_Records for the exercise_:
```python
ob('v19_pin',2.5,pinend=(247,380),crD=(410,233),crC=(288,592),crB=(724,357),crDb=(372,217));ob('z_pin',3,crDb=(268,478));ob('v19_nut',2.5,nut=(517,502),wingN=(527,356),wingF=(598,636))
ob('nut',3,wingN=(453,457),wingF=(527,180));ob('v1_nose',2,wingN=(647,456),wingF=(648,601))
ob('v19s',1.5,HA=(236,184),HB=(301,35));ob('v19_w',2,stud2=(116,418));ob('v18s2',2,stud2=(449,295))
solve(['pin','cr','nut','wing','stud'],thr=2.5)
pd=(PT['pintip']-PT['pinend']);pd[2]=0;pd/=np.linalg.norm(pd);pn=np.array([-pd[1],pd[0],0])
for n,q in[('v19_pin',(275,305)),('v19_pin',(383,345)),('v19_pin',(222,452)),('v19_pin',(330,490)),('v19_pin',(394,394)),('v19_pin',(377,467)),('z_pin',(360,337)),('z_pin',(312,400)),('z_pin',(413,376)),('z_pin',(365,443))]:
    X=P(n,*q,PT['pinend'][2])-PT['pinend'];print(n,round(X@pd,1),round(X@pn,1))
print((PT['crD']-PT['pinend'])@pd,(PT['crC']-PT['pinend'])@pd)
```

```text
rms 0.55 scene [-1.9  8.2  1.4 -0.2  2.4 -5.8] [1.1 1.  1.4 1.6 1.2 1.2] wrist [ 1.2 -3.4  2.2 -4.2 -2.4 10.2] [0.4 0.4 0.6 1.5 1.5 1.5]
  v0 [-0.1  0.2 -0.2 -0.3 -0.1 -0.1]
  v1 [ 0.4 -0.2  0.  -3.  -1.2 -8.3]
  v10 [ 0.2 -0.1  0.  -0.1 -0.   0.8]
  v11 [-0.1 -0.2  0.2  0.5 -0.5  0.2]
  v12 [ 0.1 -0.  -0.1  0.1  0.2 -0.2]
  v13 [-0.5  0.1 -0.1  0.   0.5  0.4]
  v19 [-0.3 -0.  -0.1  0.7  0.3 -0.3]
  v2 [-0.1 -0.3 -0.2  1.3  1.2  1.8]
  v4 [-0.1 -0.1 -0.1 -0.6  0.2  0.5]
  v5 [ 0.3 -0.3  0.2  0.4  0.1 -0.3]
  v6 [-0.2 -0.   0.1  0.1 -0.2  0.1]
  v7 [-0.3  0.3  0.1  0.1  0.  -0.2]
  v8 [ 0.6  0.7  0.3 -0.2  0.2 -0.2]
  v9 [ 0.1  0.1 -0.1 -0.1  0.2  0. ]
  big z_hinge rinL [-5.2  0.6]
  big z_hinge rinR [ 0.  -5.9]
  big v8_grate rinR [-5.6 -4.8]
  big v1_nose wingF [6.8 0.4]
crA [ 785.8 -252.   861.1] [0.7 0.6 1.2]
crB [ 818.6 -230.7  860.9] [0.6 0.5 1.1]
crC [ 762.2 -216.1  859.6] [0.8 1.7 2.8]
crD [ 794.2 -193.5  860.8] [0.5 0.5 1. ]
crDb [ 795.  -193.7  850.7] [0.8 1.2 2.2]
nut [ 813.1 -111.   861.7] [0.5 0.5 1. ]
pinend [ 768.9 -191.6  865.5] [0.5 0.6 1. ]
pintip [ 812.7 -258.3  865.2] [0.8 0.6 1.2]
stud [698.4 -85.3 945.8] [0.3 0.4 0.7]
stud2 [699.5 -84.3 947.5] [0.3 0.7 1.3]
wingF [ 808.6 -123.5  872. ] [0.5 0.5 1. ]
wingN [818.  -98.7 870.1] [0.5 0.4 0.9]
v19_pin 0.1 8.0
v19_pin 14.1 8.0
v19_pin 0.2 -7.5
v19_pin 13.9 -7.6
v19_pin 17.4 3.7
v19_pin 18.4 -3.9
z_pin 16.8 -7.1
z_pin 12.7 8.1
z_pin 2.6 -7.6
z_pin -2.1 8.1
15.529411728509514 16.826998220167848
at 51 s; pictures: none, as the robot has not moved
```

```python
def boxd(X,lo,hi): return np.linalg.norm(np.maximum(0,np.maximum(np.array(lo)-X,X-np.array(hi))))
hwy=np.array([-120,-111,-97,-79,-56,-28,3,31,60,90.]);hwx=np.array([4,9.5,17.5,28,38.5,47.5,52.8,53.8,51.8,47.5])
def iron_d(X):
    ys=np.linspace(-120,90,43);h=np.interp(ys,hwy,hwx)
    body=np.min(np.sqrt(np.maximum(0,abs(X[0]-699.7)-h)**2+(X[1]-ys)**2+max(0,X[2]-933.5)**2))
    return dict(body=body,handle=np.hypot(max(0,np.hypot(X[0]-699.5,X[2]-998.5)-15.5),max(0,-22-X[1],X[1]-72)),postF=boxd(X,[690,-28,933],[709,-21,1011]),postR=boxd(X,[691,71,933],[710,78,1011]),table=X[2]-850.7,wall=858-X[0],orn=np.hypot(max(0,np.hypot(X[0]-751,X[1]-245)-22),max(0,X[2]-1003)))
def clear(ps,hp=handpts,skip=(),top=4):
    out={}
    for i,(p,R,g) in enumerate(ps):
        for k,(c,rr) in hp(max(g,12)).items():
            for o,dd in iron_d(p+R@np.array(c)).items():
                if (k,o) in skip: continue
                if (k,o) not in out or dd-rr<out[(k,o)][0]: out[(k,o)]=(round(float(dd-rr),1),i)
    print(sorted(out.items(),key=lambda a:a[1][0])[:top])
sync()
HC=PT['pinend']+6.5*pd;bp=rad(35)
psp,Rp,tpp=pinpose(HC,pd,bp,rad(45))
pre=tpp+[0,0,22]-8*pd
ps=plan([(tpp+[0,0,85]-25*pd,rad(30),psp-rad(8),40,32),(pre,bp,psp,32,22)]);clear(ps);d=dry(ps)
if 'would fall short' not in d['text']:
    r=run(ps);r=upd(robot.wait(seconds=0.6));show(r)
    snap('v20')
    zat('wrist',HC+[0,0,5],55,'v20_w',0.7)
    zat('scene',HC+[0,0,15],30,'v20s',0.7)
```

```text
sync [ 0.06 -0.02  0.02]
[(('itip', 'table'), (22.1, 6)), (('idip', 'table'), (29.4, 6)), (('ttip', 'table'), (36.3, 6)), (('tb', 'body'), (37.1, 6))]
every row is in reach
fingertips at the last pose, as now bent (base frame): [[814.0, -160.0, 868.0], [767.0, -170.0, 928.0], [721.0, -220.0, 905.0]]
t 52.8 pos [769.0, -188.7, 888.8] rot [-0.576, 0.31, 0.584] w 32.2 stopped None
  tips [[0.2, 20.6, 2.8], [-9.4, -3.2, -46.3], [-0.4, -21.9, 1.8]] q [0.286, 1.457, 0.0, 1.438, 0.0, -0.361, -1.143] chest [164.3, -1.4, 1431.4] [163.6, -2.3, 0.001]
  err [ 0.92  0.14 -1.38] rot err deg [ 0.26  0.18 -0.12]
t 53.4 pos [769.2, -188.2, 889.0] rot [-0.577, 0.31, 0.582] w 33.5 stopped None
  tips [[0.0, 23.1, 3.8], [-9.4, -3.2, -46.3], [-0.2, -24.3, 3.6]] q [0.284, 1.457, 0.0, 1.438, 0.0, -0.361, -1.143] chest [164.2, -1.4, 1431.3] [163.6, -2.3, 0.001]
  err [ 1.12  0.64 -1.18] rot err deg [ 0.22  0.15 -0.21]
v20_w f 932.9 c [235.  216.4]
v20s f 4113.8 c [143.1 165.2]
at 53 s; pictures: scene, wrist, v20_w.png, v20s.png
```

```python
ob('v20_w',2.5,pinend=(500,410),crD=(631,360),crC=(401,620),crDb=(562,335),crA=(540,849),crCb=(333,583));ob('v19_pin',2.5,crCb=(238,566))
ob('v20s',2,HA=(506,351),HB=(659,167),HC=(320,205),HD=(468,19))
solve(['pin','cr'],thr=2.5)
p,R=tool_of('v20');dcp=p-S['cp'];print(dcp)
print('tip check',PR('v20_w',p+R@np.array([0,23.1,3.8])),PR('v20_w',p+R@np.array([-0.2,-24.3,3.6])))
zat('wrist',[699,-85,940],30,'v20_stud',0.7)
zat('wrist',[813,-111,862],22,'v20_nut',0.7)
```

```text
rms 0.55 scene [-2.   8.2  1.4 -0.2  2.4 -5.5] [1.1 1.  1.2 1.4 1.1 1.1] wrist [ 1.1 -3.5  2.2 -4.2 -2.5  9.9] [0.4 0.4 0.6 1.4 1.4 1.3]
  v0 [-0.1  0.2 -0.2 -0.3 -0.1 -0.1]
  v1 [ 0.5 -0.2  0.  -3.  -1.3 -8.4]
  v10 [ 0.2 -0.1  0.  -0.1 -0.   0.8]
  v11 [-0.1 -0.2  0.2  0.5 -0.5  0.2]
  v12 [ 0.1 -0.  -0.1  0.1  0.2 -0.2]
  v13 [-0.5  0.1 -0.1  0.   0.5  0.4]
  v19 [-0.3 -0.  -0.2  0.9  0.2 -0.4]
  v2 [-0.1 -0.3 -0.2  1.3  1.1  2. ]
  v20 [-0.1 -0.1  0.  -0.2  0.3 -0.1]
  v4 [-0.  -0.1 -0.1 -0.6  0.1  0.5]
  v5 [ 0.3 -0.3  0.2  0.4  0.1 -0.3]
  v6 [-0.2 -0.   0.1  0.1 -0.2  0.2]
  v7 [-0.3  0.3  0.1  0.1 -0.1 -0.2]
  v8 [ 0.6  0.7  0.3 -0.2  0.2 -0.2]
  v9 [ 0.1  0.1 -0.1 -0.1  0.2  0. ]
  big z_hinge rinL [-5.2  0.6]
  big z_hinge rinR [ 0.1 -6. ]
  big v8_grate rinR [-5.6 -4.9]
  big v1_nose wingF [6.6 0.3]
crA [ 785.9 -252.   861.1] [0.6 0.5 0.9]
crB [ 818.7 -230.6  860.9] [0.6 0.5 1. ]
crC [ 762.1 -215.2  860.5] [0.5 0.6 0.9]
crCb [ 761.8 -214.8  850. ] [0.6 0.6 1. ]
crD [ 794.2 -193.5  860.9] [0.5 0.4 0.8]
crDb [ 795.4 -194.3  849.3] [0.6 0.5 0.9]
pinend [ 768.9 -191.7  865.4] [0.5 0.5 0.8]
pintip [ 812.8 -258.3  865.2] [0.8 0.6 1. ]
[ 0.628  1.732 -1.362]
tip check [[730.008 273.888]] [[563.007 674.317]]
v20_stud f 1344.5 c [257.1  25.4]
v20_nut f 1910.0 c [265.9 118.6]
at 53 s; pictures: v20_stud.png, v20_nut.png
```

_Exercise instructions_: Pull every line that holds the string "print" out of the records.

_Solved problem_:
    X=P(n,*q,PT['pinend'][2])-PT['pinend'];print(n,round(X@pd,1),round(X@pn,1))
print((PT['crD']-PT['pinend'])@pd,(PT['crC']-PT['pinend'])@pd)
    print(sorted(out.items(),key=lambda a:a[1][0])[:top])
p,R=tool_of('v20');dcp=p-S['cp'];print(dcp)
print('tip check',PR('v20_w',p+R@np.array([0,23.1,3.8])),PR('v20_w',p+R@np.array([-0.2,-24.3,3.6])))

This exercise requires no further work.